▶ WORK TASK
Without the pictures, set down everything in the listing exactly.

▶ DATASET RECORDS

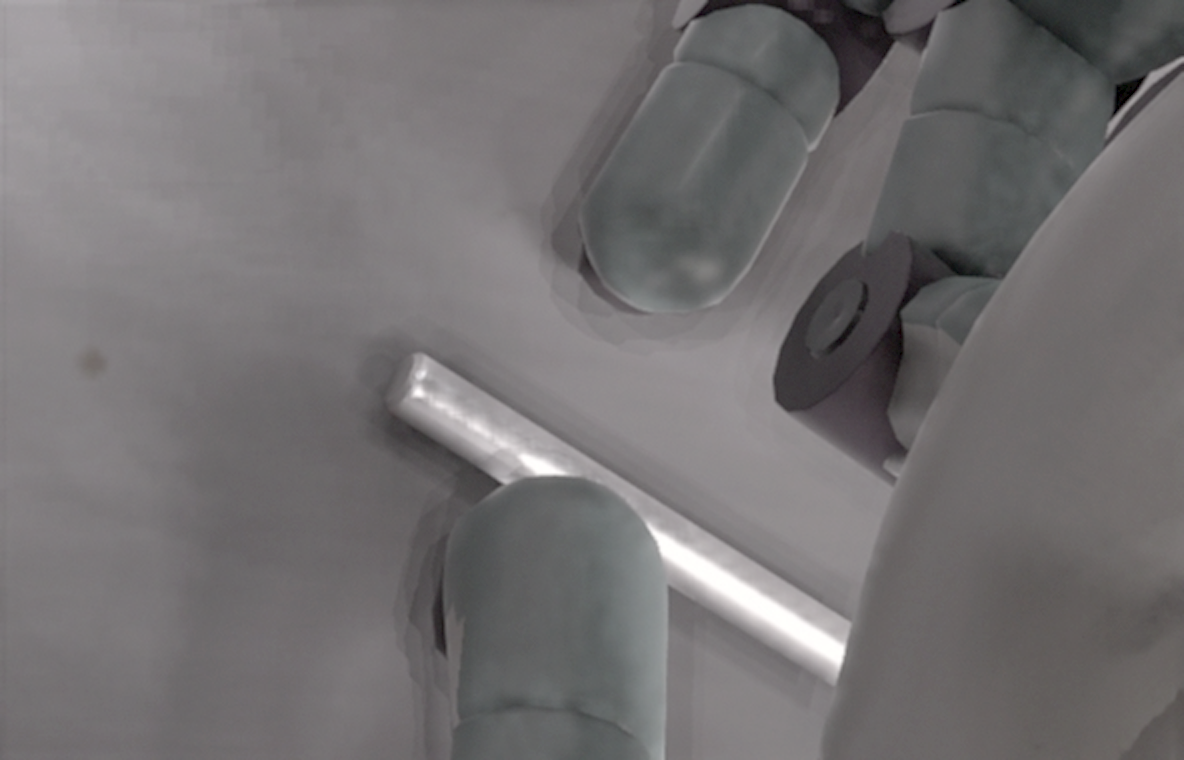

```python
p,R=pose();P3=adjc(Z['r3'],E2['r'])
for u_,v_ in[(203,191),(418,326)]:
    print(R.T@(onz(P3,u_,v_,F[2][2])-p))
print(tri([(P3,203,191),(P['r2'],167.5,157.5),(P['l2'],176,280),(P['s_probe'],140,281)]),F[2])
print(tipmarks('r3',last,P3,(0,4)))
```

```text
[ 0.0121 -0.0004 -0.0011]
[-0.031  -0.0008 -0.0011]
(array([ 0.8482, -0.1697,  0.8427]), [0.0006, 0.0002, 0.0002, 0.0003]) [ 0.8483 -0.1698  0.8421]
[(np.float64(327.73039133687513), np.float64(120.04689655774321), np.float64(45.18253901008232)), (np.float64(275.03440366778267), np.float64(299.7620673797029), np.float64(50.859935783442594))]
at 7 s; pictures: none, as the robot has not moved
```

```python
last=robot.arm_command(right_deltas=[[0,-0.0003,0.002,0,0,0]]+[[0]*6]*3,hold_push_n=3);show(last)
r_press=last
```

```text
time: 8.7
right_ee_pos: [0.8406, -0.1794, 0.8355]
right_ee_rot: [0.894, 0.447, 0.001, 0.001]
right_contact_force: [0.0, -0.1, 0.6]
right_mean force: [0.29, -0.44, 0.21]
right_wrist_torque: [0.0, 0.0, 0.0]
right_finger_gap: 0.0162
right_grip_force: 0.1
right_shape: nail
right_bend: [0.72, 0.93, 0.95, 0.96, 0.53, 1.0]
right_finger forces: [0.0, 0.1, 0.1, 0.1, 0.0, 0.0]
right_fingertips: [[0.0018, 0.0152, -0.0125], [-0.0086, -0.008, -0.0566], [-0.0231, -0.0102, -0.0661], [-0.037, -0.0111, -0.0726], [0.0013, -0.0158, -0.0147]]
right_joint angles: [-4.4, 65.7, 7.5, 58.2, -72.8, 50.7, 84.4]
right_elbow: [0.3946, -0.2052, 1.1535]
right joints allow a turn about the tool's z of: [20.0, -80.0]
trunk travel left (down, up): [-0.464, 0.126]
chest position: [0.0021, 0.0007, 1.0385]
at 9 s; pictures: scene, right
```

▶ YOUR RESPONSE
```python
p,R=pose();P3=adjc(Z['r3'],E2['r'])
for u_,v_ in[(203,191),(418,326)]:
    print(R.T@(onz(P3,u_,v_,F[2][2])-p))
print(tri([(P3,203,191),(P['r2'],167.5,157.5),(P['l2'],176,280),(P['s_probe'],140,281)]),F[2])
print(tipmarks('r3',last,P3,(0,4)))
```

```text
[ 0.0121 -0.0004 -0.0011]
[-0.031  -0.0008 -0.0011]
(array([ 0.8482, -0.1697,  0.8427]), [0.0006, 0.0002, 0.0002, 0.0003]) [ 0.8483 -0.1698  0.8421]
[(np.float64(327.73039133687513), np.float64(120.04689655774321), np.float64(45.18253901008232)), (np.float64(275.03440366778267), np.float64(299.7620673797029), np.float64(50.859935783442594))]
at 7 s; pictures: none, as the robot has not moved
```

```python
last=robot.arm_command(right_deltas=[[0,-0.0003,0.002,0,0,0]]+[[0]*6]*3,hold_push_n=3);show(last)
r_press=last
```

```text
time: 8.7
right_ee_pos: [0.8406, -0.1794, 0.8355]
right_ee_rot: [0.894, 0.447, 0.001, 0.001]
right_contact_force: [0.0, -0.1, 0.6]
right_mean force: [0.29, -0.44, 0.21]
right_wrist_torque: [0.0, 0.0, 0.0]
right_finger_gap: 0.0162
right_grip_force: 0.1
right_shape: nail
right_bend: [0.72, 0.93, 0.95, 0.96, 0.53, 1.0]
right_finger forces: [0.0, 0.1, 0.1, 0.1, 0.0, 0.0]
right_fingertips: [[0.0018, 0.0152, -0.0125], [-0.0086, -0.008, -0.0566], [-0.0231, -0.0102, -0.0661], [-0.037, -0.0111, -0.0726], [0.0013, -0.0158, -0.0147]]
right_joint angles: [-4.4, 65.7, 7.5, 58.2, -72.8, 50.7, 84.4]
right_elbow: [0.3946, -0.2052, 1.1535]
right joints allow a turn about the tool's z of: [20.0, -80.0]
trunk travel left (down, up): [-0.464, 0.126]
chest position: [0.0021, 0.0007, 1.0385]
at 9 s; pictures: scene, right
```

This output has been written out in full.